Three Part Harmonies
Buried in this little historical piece is something that strikes me as really rather odd about three part harmonies.
First though the gist of the piece. The writer is talking about his own youth in Derry (Protestants might call it Londonderry) in Northern Ireland. The very strange thing is that while the economic set up would lead you to think that it would be a matriarchy, the actual set up was entirely different, a patriarchy.
It all revolved around the shirt factories (making them of Irish linen I assume) and there were thousands of well paid jobs for women: and almost none at all in the same town for men. No heavy industry in that part of Ireland at the time. Now when it’s women that hold the whip hand economically you expect the society itself to be matriarchal, at least to an extent. OK, maybe not very much of one, but you’d certainly expect a division of the household labor on a less than patriarchal basis. But this isn’t what happened at all.
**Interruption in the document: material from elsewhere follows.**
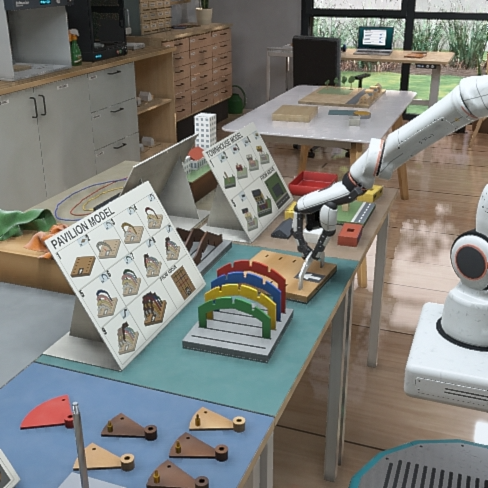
The women were doing all of the economically active work and also doing all of the household work and childcare even when long term unemployment for men was over 80%.
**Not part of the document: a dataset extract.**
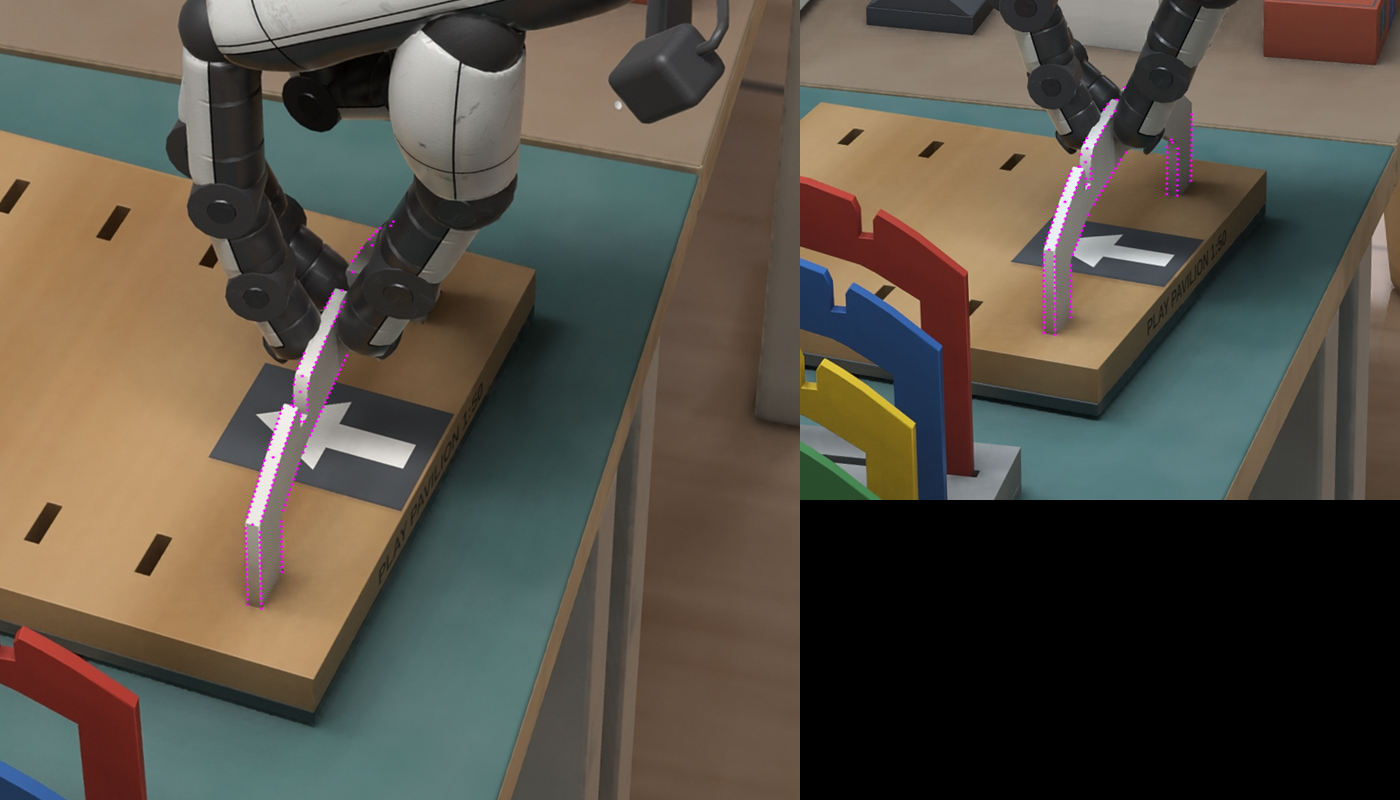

My assumption is that the larger culture (and in many ways that of Northern Ireland is still very different from the rest of the UK or the rest of Ireland for that matter) and the norms that it imposed were much stronger than the entirely local economic factors.
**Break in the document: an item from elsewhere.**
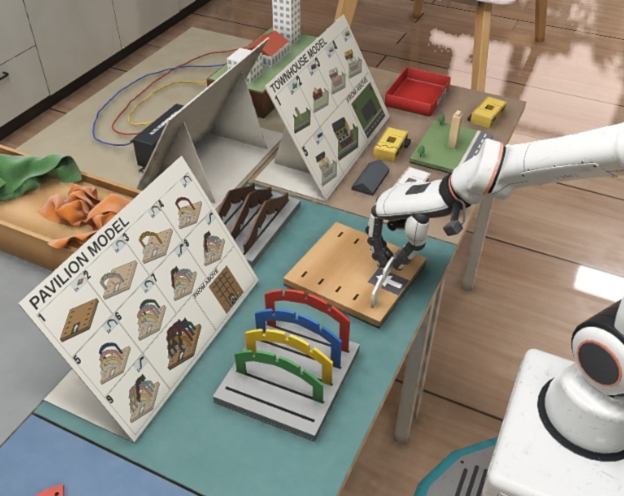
But back to the three part harmonies.
In the process I also noticed something unique about the women of Derry. When they sang along to the tunes on the radio they would naturally slip into three-part harmony.
Elsewhere in the world of the white man, groups of men or women who burst into song generally tend to sing the melody in unison. Only in Africa and in other countries populated by our darker brothers do people tend to sing three-part harmony during a knees-up.
There must be a thesis in there somewhere, along with the one about Irish traditional music having Moorish origins. Those’ll make the Ulster-Scots lobby sit up and pay attention.
(Note the phrase “darker brothers” there: yes, Northern Ireland really is still rather different.) I’d add that in the American experience this use of three part harmony is associated with Appalachia: but then that’s the area that was settled by what you call the Scots-Irish and what the author is calling the Ulster-Scots.
So I wonder (anyone know music better than I do?) whether this is actually true? Is it something confined to certain African traditions and to the Irish one?